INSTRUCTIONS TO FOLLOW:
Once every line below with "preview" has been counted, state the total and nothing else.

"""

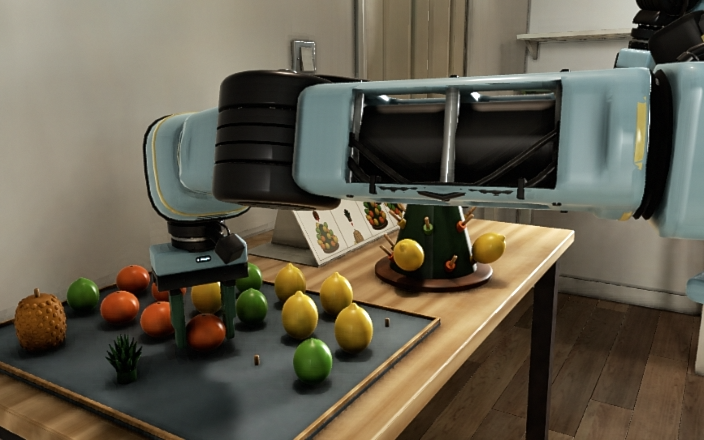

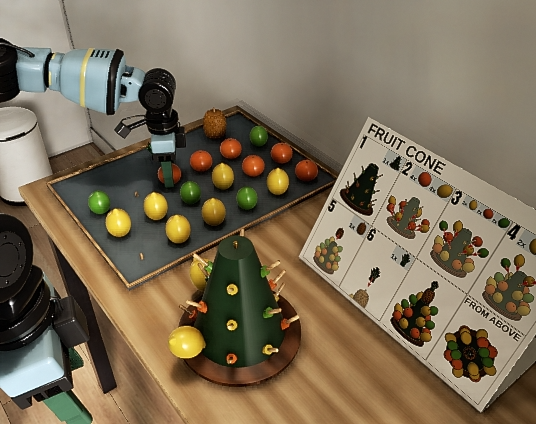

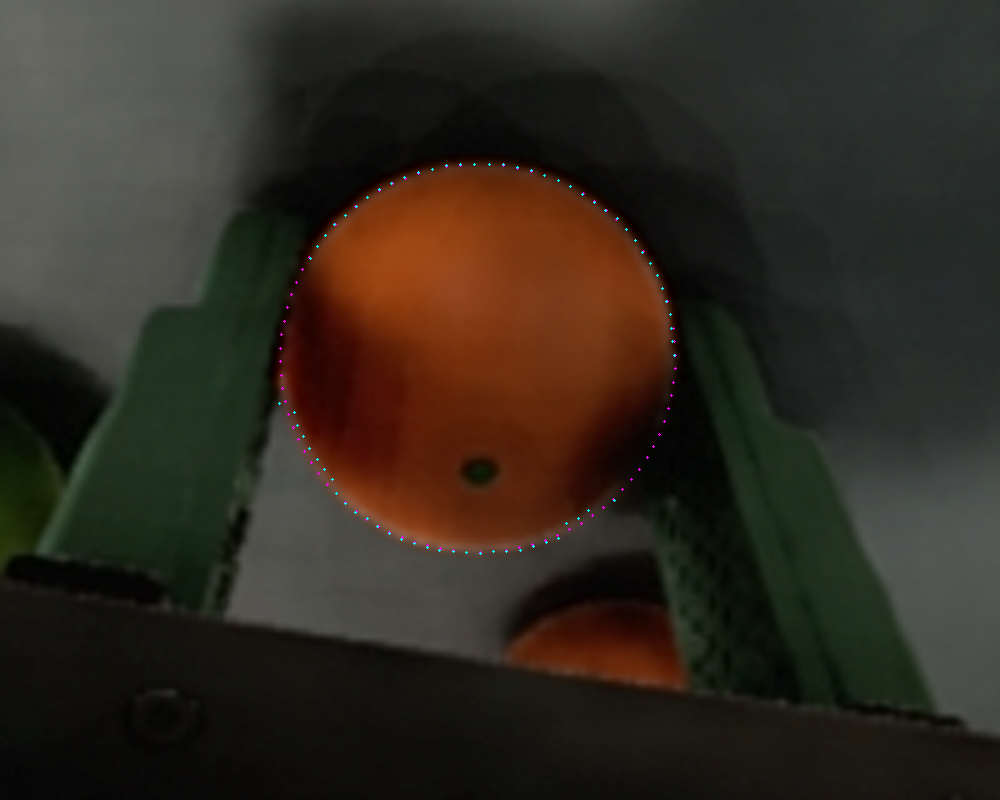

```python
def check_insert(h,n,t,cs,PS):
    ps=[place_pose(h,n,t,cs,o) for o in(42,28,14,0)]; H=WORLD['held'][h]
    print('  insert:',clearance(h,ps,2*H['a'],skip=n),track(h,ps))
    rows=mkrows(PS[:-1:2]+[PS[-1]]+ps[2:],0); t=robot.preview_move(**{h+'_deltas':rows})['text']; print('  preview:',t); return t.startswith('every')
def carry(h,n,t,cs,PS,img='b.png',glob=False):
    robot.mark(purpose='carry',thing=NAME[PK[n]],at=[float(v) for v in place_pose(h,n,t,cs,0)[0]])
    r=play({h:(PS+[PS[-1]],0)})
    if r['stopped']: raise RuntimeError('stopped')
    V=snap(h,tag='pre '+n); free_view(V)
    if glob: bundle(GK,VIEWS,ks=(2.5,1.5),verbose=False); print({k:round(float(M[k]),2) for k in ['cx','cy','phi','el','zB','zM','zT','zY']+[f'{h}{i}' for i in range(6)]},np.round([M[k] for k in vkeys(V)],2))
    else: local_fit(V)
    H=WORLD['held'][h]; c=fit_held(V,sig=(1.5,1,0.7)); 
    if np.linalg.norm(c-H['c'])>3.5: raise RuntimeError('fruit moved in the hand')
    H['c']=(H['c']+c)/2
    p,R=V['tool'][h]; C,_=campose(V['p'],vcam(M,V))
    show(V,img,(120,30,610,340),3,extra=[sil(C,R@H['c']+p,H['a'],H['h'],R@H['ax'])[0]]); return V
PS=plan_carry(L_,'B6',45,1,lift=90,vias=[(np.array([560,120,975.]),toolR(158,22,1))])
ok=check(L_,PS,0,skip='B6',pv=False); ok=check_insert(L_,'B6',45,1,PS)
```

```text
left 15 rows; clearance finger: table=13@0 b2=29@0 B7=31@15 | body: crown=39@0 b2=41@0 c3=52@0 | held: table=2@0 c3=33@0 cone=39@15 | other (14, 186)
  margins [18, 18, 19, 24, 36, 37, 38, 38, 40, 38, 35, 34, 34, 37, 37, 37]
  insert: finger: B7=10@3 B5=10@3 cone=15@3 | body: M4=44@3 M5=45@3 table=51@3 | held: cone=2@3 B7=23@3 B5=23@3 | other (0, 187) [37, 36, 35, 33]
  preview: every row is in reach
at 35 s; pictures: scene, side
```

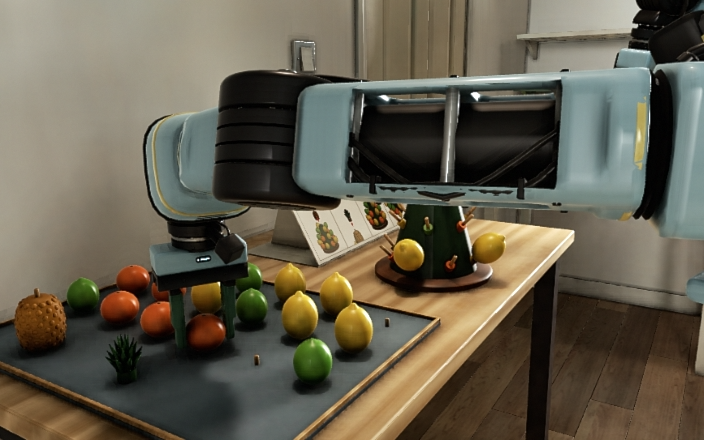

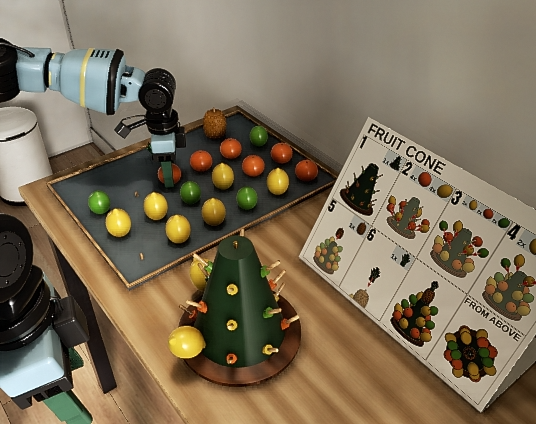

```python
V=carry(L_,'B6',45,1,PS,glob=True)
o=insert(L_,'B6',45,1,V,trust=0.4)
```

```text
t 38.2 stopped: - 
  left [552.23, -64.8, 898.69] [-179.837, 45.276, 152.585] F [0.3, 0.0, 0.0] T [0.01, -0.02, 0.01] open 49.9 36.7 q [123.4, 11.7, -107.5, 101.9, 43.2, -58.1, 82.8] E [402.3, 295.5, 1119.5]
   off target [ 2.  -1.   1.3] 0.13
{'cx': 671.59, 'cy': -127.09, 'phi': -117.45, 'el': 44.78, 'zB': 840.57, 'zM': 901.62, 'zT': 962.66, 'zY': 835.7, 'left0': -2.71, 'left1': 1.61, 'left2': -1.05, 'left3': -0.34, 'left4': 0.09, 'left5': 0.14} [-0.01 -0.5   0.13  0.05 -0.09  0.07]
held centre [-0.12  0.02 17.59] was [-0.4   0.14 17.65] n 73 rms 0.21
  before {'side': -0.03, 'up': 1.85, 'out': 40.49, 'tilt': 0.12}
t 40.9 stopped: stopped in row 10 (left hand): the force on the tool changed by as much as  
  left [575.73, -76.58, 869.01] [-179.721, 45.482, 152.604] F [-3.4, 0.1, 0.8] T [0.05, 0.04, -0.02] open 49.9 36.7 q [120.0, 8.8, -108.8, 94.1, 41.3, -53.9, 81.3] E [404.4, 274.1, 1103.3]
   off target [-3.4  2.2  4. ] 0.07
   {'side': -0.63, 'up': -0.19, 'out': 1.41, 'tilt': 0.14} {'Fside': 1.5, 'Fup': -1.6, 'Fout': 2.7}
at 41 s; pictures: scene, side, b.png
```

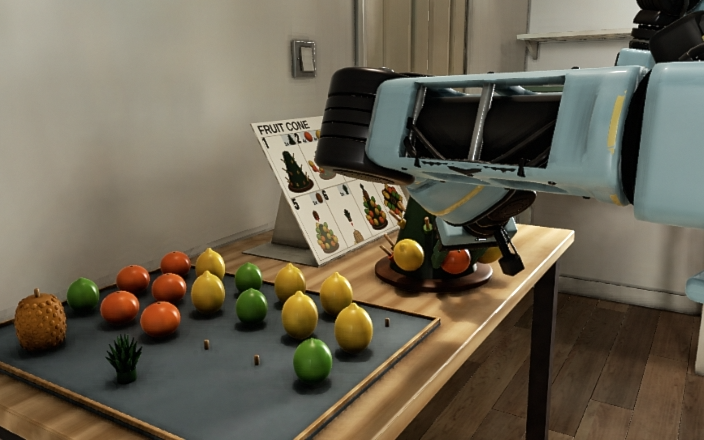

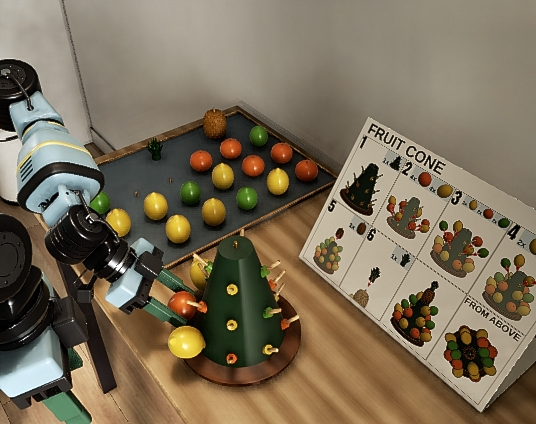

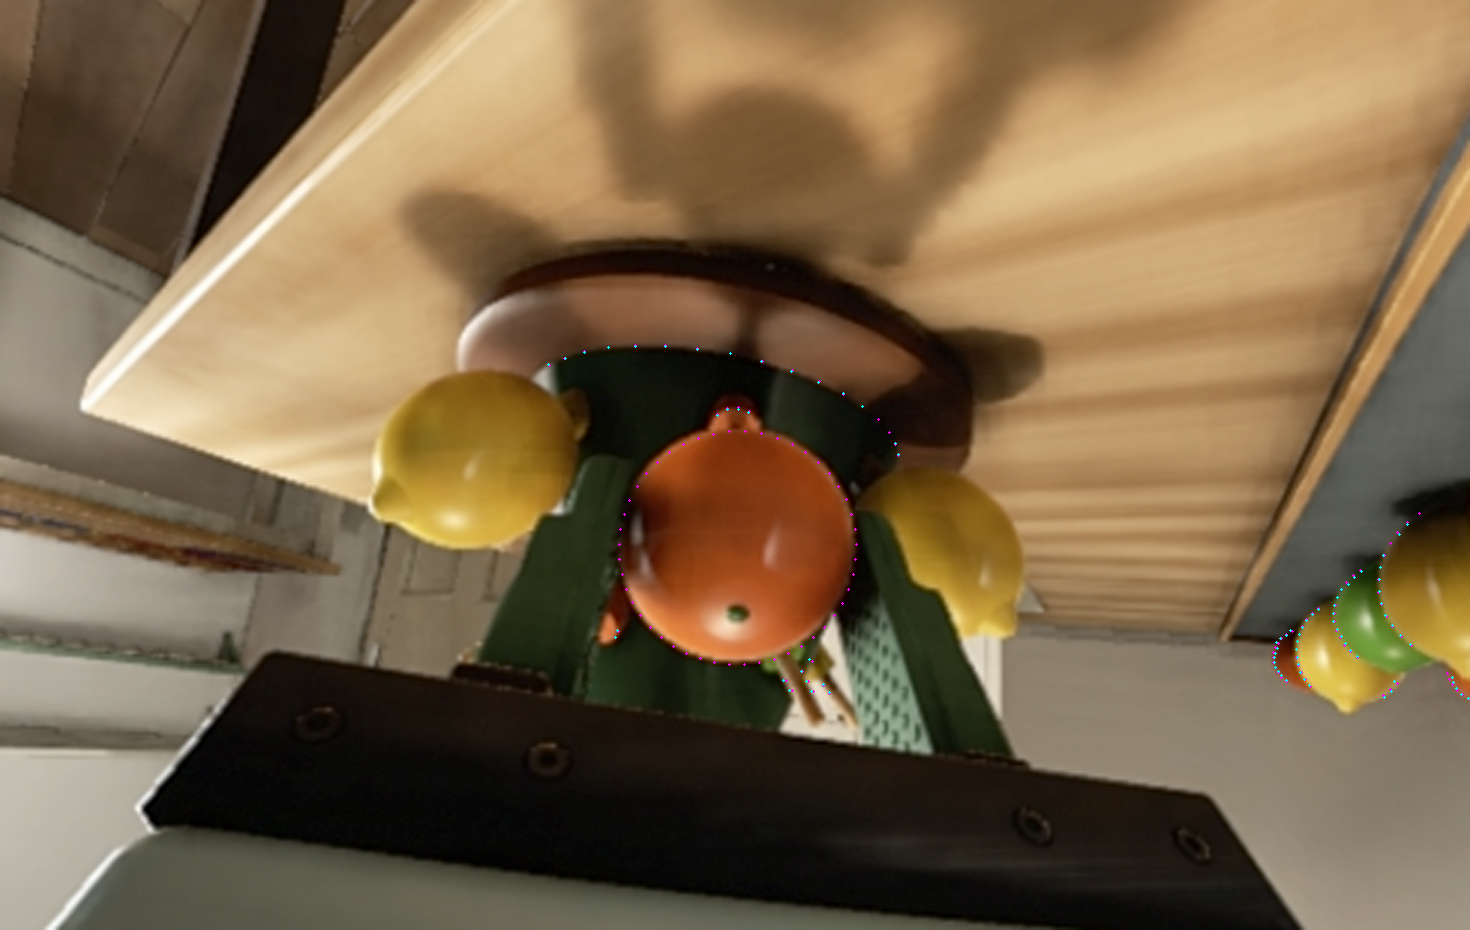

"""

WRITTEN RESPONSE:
2